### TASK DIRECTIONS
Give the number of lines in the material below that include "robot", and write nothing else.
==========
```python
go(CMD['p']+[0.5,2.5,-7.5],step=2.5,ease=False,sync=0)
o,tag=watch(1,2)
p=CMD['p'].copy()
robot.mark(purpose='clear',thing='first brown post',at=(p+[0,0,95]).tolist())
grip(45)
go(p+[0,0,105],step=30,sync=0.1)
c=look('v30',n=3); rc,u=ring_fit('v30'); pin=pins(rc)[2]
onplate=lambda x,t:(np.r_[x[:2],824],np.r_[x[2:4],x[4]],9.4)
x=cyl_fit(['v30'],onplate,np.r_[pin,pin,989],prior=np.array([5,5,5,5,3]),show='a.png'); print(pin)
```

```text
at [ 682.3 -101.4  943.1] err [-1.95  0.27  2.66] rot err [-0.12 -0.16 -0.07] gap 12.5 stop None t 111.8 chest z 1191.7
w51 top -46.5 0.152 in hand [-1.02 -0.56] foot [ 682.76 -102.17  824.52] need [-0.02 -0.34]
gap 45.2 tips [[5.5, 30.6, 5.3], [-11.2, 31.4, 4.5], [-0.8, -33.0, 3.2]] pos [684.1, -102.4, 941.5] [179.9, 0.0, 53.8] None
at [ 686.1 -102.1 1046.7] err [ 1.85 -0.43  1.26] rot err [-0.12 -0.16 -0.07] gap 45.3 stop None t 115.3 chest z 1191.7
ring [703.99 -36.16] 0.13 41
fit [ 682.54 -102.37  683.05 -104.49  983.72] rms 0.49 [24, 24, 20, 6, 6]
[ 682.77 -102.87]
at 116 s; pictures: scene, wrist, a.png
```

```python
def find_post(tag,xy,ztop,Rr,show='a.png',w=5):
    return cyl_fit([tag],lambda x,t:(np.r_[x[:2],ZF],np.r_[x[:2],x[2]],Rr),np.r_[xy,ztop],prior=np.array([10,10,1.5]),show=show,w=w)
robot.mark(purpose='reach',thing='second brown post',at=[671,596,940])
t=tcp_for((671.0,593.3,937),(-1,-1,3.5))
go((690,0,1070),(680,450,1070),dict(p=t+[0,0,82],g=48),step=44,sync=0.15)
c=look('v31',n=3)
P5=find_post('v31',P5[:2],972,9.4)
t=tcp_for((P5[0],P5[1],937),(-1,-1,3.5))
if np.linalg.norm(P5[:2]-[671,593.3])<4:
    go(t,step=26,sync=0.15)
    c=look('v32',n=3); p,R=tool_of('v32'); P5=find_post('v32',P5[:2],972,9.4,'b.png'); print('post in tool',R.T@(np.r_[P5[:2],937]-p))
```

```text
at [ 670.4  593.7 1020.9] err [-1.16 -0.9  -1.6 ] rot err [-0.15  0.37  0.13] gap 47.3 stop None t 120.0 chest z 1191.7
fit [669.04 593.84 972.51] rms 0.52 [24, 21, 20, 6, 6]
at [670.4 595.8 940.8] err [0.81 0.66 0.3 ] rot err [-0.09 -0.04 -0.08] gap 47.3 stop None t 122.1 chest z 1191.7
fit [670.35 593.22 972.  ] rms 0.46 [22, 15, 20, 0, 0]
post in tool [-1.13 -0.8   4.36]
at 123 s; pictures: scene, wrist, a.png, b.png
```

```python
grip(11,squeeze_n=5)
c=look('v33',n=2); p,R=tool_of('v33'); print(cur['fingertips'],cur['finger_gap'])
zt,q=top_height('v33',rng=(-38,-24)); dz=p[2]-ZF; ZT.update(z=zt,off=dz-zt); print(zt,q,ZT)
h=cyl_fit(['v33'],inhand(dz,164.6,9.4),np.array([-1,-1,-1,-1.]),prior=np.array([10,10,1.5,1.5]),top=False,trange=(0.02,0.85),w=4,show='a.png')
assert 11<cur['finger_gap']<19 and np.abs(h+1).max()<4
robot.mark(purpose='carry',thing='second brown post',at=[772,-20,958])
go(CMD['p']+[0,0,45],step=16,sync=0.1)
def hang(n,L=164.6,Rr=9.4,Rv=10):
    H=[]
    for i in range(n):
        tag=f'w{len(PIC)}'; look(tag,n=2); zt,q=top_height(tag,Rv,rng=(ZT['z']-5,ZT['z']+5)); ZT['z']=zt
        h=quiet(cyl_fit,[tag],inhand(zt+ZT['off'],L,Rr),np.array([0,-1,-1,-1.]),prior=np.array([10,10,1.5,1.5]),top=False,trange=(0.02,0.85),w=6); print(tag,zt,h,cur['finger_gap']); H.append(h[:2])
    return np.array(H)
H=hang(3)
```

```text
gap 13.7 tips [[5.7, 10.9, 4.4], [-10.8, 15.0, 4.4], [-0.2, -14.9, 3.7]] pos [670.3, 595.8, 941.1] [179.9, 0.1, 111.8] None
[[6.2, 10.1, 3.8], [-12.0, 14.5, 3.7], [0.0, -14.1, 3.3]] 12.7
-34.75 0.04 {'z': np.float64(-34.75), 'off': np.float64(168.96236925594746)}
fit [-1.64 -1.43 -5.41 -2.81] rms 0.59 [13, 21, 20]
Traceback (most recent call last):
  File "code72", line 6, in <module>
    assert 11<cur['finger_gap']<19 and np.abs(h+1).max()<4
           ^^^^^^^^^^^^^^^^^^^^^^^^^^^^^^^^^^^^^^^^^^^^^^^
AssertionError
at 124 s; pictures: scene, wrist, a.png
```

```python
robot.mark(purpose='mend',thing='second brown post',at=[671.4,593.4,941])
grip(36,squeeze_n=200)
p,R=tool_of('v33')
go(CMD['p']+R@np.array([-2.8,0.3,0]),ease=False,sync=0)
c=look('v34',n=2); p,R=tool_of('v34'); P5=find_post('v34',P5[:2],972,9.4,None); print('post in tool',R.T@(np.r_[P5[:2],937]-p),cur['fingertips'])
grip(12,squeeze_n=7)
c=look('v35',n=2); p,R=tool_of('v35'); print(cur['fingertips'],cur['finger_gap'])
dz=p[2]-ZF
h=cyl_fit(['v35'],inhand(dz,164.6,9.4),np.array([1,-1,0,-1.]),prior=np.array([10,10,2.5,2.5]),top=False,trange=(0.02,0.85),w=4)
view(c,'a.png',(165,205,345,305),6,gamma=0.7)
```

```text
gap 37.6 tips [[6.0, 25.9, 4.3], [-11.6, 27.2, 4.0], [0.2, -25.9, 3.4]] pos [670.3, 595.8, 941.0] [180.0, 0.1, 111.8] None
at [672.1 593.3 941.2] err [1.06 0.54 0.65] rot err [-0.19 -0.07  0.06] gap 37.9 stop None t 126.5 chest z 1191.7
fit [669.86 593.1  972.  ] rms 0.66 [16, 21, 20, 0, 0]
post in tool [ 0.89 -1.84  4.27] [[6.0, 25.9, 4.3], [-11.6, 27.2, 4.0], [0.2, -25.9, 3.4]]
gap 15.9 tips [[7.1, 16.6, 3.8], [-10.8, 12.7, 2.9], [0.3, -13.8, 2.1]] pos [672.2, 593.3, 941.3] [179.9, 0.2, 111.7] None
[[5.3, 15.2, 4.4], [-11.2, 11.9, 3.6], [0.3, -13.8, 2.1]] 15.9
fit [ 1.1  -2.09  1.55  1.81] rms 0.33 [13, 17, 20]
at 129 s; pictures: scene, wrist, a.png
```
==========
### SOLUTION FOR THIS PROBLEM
4